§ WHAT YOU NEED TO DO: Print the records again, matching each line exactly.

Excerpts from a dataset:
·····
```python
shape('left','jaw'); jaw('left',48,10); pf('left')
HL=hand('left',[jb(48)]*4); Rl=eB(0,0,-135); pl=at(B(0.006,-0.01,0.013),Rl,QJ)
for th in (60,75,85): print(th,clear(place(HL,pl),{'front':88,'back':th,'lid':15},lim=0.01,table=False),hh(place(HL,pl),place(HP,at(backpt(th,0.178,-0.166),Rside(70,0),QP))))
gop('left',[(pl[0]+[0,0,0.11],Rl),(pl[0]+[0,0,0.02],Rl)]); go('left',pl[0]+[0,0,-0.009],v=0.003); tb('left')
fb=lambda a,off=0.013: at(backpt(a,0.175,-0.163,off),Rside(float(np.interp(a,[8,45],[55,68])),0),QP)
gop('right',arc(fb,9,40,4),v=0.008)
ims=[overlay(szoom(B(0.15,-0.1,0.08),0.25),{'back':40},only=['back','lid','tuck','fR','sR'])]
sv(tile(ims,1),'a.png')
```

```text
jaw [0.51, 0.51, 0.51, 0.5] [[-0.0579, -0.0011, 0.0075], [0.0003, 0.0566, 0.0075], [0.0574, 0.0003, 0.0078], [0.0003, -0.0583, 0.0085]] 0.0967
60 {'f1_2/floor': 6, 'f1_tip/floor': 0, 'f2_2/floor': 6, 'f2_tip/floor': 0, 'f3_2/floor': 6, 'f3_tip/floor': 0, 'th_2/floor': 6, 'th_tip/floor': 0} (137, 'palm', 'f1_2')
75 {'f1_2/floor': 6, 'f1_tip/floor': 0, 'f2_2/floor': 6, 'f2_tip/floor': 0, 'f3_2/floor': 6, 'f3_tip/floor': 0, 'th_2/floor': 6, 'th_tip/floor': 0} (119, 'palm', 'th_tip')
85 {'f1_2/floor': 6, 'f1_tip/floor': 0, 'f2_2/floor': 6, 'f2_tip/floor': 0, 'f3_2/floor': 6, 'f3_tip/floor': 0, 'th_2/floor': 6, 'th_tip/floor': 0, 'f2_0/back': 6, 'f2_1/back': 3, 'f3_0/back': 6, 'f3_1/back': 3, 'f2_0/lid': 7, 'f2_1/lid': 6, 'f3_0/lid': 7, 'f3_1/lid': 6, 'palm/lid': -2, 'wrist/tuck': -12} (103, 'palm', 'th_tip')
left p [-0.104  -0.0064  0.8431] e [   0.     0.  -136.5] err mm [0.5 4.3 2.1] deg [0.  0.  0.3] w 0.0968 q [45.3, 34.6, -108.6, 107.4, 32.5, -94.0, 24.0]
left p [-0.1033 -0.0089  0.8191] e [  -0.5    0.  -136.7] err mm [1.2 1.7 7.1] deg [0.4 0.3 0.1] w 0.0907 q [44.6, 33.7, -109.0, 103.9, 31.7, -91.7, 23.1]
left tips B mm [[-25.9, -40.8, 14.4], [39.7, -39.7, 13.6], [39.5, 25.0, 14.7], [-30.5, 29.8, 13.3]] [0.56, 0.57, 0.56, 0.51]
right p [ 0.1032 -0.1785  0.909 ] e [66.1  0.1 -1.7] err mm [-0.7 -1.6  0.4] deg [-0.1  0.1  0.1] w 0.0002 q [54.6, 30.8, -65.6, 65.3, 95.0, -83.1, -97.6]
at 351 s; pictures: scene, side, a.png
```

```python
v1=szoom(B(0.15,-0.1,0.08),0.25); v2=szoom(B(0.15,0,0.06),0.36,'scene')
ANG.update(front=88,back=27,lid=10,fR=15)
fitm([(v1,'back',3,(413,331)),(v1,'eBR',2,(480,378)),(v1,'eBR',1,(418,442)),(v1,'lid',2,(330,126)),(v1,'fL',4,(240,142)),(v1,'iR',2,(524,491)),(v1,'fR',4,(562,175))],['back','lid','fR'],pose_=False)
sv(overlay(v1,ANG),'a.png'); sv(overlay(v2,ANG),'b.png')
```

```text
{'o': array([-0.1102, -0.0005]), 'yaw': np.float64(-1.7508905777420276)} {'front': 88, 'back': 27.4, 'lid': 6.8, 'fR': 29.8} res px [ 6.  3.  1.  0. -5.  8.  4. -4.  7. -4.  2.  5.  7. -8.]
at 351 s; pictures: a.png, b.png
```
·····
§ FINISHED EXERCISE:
```python
shape('left','jaw'); jaw('left',48,10); pf('left')
HL=hand('left',[jb(48)]*4); Rl=eB(0,0,-135); pl=at(B(0.006,-0.01,0.013),Rl,QJ)
for th in (60,75,85): print(th,clear(place(HL,pl),{'front':88,'back':th,'lid':15},lim=0.01,table=False),hh(place(HL,pl),place(HP,at(backpt(th,0.178,-0.166),Rside(70,0),QP))))
gop('left',[(pl[0]+[0,0,0.11],Rl),(pl[0]+[0,0,0.02],Rl)]); go('left',pl[0]+[0,0,-0.009],v=0.003); tb('left')
fb=lambda a,off=0.013: at(backpt(a,0.175,-0.163,off),Rside(float(np.interp(a,[8,45],[55,68])),0),QP)
gop('right',arc(fb,9,40,4),v=0.008)
ims=[overlay(szoom(B(0.15,-0.1,0.08),0.25),{'back':40},only=['back','lid','tuck','fR','sR'])]
sv(tile(ims,1),'a.png')
```

```text
jaw [0.51, 0.51, 0.51, 0.5] [[-0.0579, -0.0011, 0.0075], [0.0003, 0.0566, 0.0075], [0.0574, 0.0003, 0.0078], [0.0003, -0.0583, 0.0085]] 0.0967
60 {'f1_2/floor': 6, 'f1_tip/floor': 0, 'f2_2/floor': 6, 'f2_tip/floor': 0, 'f3_2/floor': 6, 'f3_tip/floor': 0, 'th_2/floor': 6, 'th_tip/floor': 0} (137, 'palm', 'f1_2')
75 {'f1_2/floor': 6, 'f1_tip/floor': 0, 'f2_2/floor': 6, 'f2_tip/floor': 0, 'f3_2/floor': 6, 'f3_tip/floor': 0, 'th_2/floor': 6, 'th_tip/floor': 0} (119, 'palm', 'th_tip')
85 {'f1_2/floor': 6, 'f1_tip/floor': 0, 'f2_2/floor': 6, 'f2_tip/floor': 0, 'f3_2/floor': 6, 'f3_tip/floor': 0, 'th_2/floor': 6, 'th_tip/floor': 0, 'f2_0/back': 6, 'f2_1/back': 3, 'f3_0/back': 6, 'f3_1/back': 3, 'f2_0/lid': 7, 'f2_1/lid': 6, 'f3_0/lid': 7, 'f3_1/lid': 6, 'palm/lid': -2, 'wrist/tuck': -12} (103, 'palm', 'th_tip')
left p [-0.104  -0.0064  0.8431] e [   0.     0.  -136.5] err mm [0.5 4.3 2.1] deg [0.  0.  0.3] w 0.0968 q [45.3, 34.6, -108.6, 107.4, 32.5, -94.0, 24.0]
left p [-0.1033 -0.0089  0.8191] e [  -0.5    0.  -136.7] err mm [1.2 1.7 7.1] deg [0.4 0.3 0.1] w 0.0907 q [44.6, 33.7, -109.0, 103.9, 31.7, -91.7, 23.1]
left tips B mm [[-25.9, -40.8, 14.4], [39.7, -39.7, 13.6], [39.5, 25.0, 14.7], [-30.5, 29.8, 13.3]] [0.56, 0.57, 0.56, 0.51]
right p [ 0.1032 -0.1785  0.909 ] e [66.1  0.1 -1.7] err mm [-0.7 -1.6  0.4] deg [-0.1  0.1  0.1] w 0.0002 q [54.6, 30.8, -65.6, 65.3, 95.0, -83.1, -97.6]
at 351 s; pictures: scene, side, a.png
```

```python
v1=szoom(B(0.15,-0.1,0.08),0.25); v2=szoom(B(0.15,0,0.06),0.36,'scene')
ANG.update(front=88,back=27,lid=10,fR=15)
fitm([(v1,'back',3,(413,331)),(v1,'eBR',2,(480,378)),(v1,'eBR',1,(418,442)),(v1,'lid',2,(330,126)),(v1,'fL',4,(240,142)),(v1,'iR',2,(524,491)),(v1,'fR',4,(562,175))],['back','lid','fR'],pose_=False)
sv(overlay(v1,ANG),'a.png'); sv(overlay(v2,ANG),'b.png')
```

```text
{'o': array([-0.1102, -0.0005]), 'yaw': np.float64(-1.7508905777420276)} {'front': 88, 'back': 27.4, 'lid': 6.8, 'fR': 29.8} res px [ 6.  3.  1.  0. -5.  8.  4. -4.  7. -4.  2.  5.  7. -8.]
at 351 s; pictures: a.png, b.png
```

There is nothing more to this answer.